The serotype AD population exhibits genotypic plasticity (2N to 2N-1 to 2N). Two populations are derived from KW5: one with and one without serotype A Chr 14. The serotype A URE1 gene, located on serotype A Chr 14, was amplified from three clones (C2, C3, and C7) from KW5 but not the other 5 clones. All eight clones have the same serotype/mating type, αADa, based on serotype/mating type determination via the use of PCR assays of the STE20 gene. CGH analysis demonstrates that clone C5 has lost serotype A Chr 14, which is extant in the C7 colony.

Figure 6

The progeny of self-fertile strain CDC228 (aADα) have highly diverse genome organizations compared with the parental strain. Progeny P5, which is sensitive to the antifungal drug FK506 (Figure 7), has lost serotype D Chr 3 and Chr 12, and serotype A Chr 5, Chr 8 (partial), Chr 10 (partial), and Chr 13 compared with the parental strain CDC228, which only lost the serotype D copy of Chr 1 based on CGH. The P5 progeny has a distinct genomic profile based on CHEF analysis. It lacks some chromosomes (arrows) compared with CDC228.

Figure 7

AD hybrid isolates exhibit phenotypic plasticity.
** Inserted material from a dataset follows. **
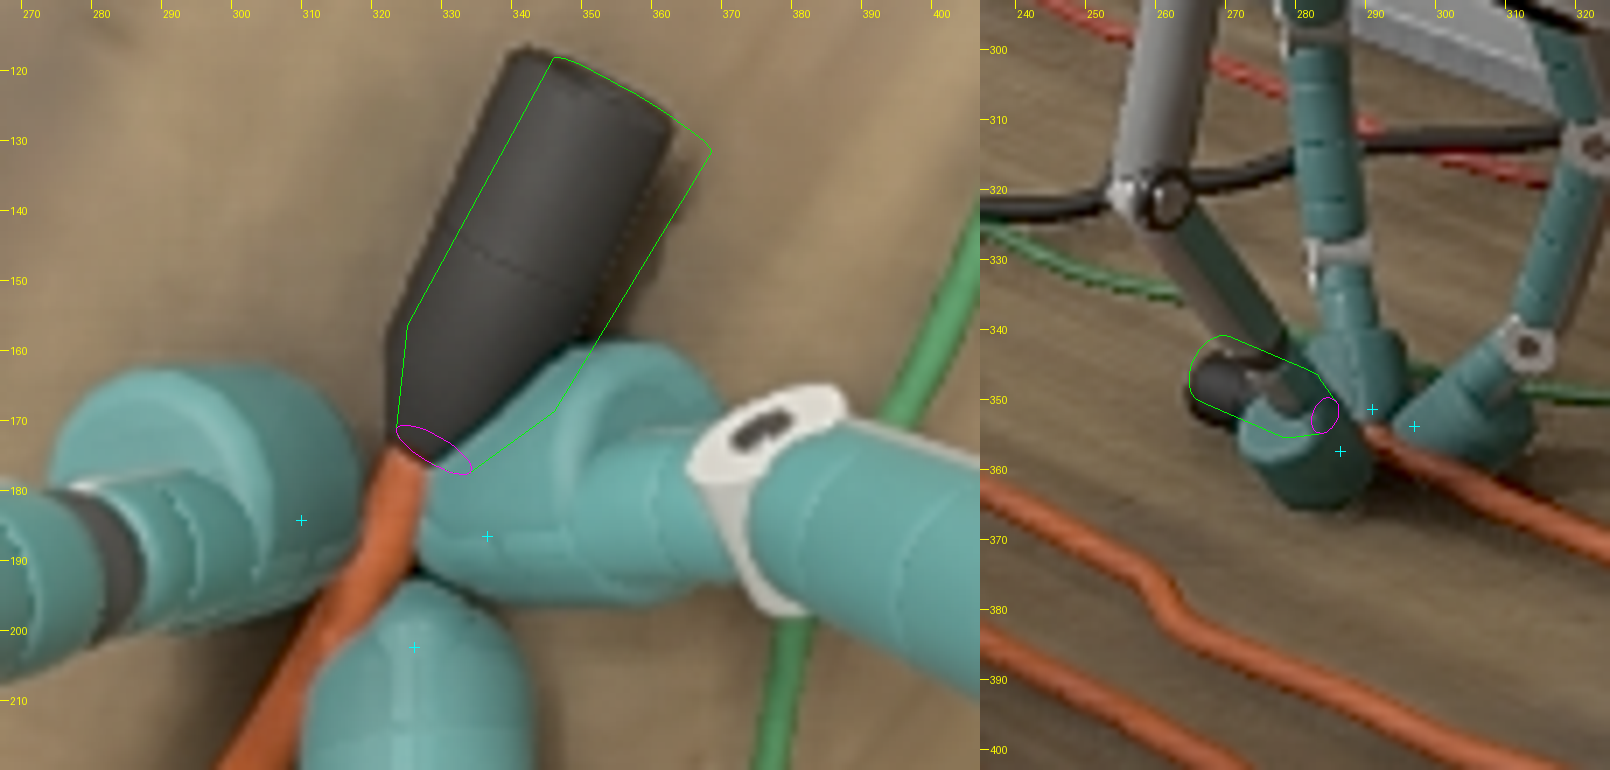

Most AD hybrid isolates are resistant to the antifungal drug FK506 (left) and the progeny of the self-fertile strain CDC228 (aADα), which is resistant the antifungal drug FK506, have altered FK506 resistance (right). After growing for 48 hr on YPD + FK506 (1 µg/ml) medium at 37°, five AD hybrid isolates (ZG290, NC34-21, MMRL1365, MMRL774, and MMRL752) exhibited resistance compared with the H99 and JEC21 haploid strains (left). After growing for 48 hr on YPD + FK506 (1 µg/ml) medium at 37°C, progeny P5 was sensitive to FK506 (right).